Dr. Lin wrote a letter to Charles Prosper, PeaceHealth chief executive for St Joes, in early March, received no reply, and then posted a second letter to facebook on March 17. One of our readers alerted us to the post and we contacted Dr. Lin to verify facts. On March 18, we broke the story and the next day the Seattle Times ran a comprehensive article by their reporter Ron Judd. Then on Friday, March 27, we broke the news that Dr. Lin had been fired and the Seattle Times again gave it an extensive article. The story went viral nationally, and then internationally, via the Guardian in London. The idea of firing a doctor who was trying to protect medical staff from COVID-19 was astonishing and newsworthy, if not worse.
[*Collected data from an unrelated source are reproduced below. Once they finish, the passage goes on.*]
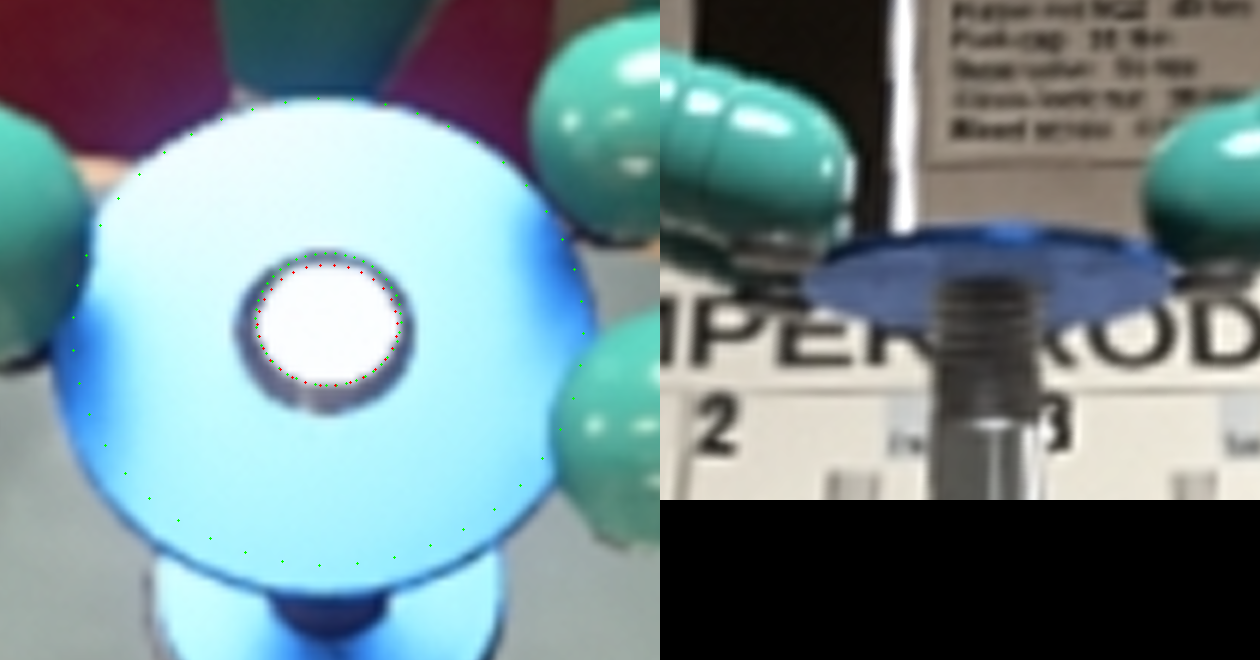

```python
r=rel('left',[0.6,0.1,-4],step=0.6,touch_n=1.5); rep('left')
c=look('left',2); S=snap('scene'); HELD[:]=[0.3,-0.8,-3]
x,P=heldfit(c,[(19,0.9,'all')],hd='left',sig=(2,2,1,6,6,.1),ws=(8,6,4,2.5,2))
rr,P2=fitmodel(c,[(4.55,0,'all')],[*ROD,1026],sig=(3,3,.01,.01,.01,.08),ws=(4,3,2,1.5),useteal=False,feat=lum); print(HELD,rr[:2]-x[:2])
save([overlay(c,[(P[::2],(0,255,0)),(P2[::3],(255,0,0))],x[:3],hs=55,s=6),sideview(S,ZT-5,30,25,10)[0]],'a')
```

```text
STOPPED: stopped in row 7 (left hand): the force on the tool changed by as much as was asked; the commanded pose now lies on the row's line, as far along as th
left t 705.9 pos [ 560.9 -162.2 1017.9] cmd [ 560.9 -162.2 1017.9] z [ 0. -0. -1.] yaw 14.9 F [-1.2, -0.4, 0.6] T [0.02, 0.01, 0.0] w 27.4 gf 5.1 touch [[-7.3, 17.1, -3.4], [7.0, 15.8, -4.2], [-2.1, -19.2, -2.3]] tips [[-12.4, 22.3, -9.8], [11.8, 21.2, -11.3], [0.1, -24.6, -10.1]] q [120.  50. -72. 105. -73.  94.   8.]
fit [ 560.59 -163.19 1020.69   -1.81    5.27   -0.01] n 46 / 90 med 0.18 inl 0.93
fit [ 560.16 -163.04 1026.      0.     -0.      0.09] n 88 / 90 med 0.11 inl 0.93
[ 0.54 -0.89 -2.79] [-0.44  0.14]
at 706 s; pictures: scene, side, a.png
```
2nd draft that doctors signed.
2nd draft that doctors signed.

After he was fired, PeaceHealth prepared a letter naming Dr. Lin and saying his concerns and criticism were wrong. The hospital tried to get all its doctors to sign the letter regarding Dr. Lin and to affirm that St Joseph’s was doing a great job. The majority of doctors refused to sign. The doctors were willing to sign a letter stating that hospital staff was doing a great job caring for those with COVID-19, but insisted the letter not mention the issue of protection measures and Dr. Lin. The following day, a revised letter was circulated for signatures, one that did not name Lin, and still response was muted as only a minority of the hospital’s doctors signed.

St. Joseph hospital then ran the letter as a full page ad in the Bellingham Herald on at least three separate occasions in an effort to get the letter before the public. However, the hospital inserted a reference to Dr. Lin in the letter, although not specifically naming him. This change occurred after signatures had been gathered, breaking trust with the doctors who had signed. Several sources who wish to remain anonymous for fear of retaliation have confirmed this change was made following pressure from PeaceHealth corporate.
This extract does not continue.